Per fortuna il Concertone 2023 si è rivalutato interamente grazie al penultimo artista ad apparire sul palco: quella di Stefano Righi, noto anche come Aspro Marinetti, ma soprattutto come Johnson Righeira. Senza di lui questo Primo Maggio sarebbe stato un Sanremo a scoppio ritardato senza classifica; o un ultimo soundcheck per stabilire se i singoli invernali funzionassero ancora. E solo un nostalgico degli anni ’80 particolarmente presbite avrebbe potuto ravvedere, nella sua uscita, un semplice momento di divertentismo nel contesto di una scaletta demoralizzante.

È stato come se tutto ciò che era avvenuto nel corso di un’interminabile giornata campale – bestemmioni inclusi – ci avesse voluto in qualche modo preparare a questa performance monorigheira. Eppure, proprio come i romani con la pioggia, ci siamo comunque fatti cogliere impreparati.

Il Righeira, celebre antropologo dell’estate, com’è noto ha una visione ciclica del tempo: Vamos a la playa e poi L’estate sta finendo. Ieri, in esclusiva per il Concertone, li ha invertiti di ordine. Boom!

Proprio il momento più trash della giornata (che aveva ispirato pesanti accuse di incoerenza in molti dei destinatari del WhatsApp riservato che lo posizionava in un momento così enfatico della scaletta, poco prima di Rocco Hunt), non solo è stato uno dei momenti più coerenti con una possibile auto-rappresentazione della sinistra attuale (Johnson ha brandito una bandiera antifascista, sventolandola solo per essere subito occultata dalla regia televisiva). Ma ha finito per essere anche quello più sensibile rispetto ai destini dell’umanità tutta. Infatti il testo di Vamos a la playa non contiene solo un invito, parecchio reiterato, a recarsi in spiaggia, magari al momento ritenuto da ciascuno più opportuno.

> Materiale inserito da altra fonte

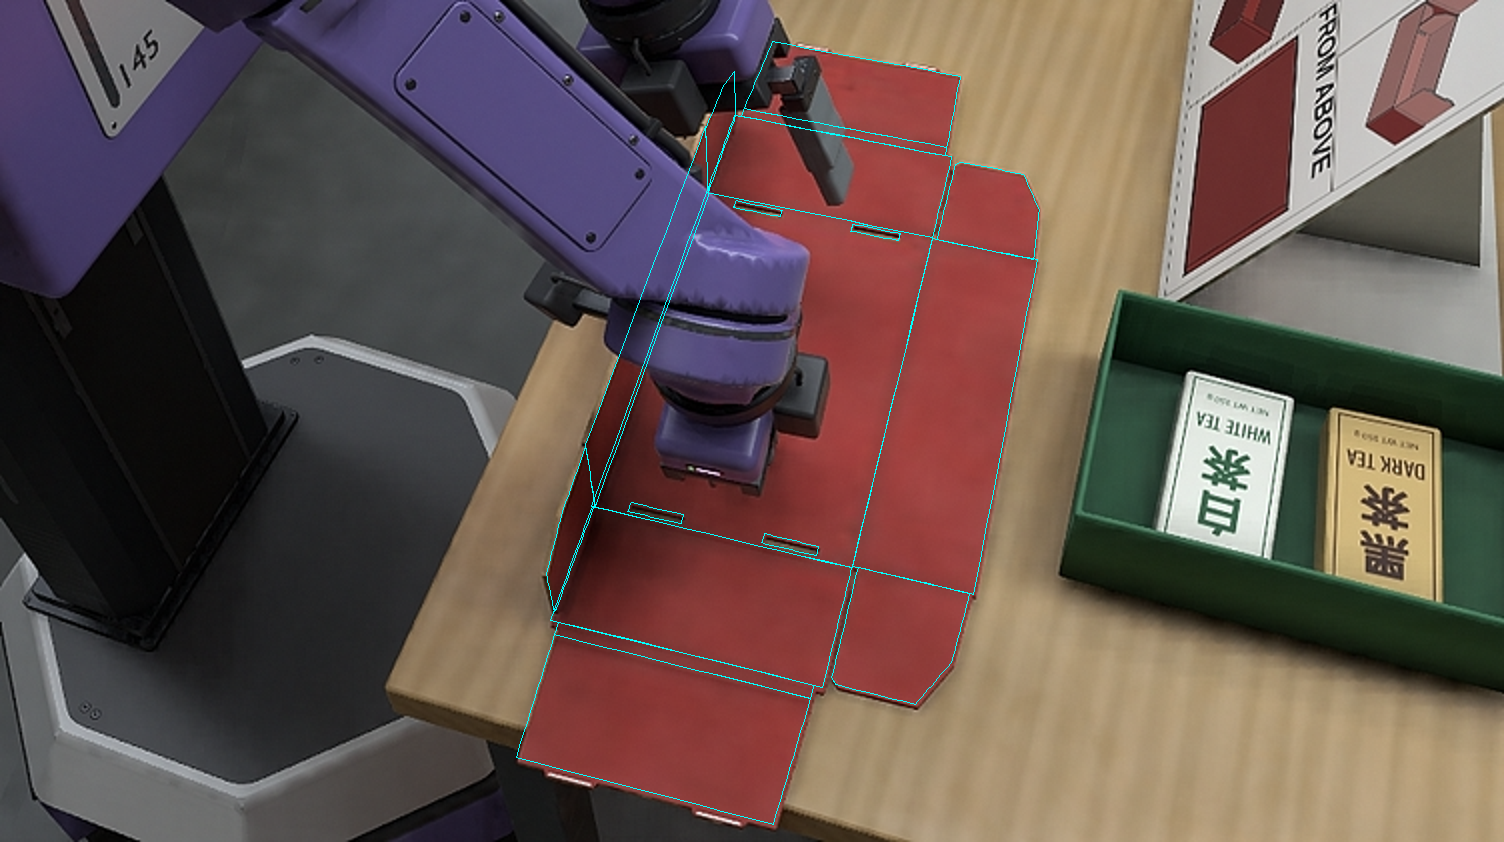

Quello che potrebbe essere il meno compreso testo musicale di sempre, riletto più attentamente (o letto per la prima volta) anche grazie all’inversione cronologica operata ieri da Johnson, in realtà contiene un messaggio post-apocalittico straordinario, perfettamente in tema con la fine non solo della bella stagione, ma di tutte le stagioni, e dunque con la temperie politica globale; in grado di gettare, una volta di più, un’ombra sospetta su chiunque l’abbia ballata spensieratamente, e un faro di luce sulla potenza lirica dei Righeira: “Vamos a la playa / La bomba estalló / Las radiaciones tostan / Y matizan de azul” (“Andiamo in spiaggia / La bomba è esplosa / Le radiazioni bruciano / e tingono di blu”). Sipario.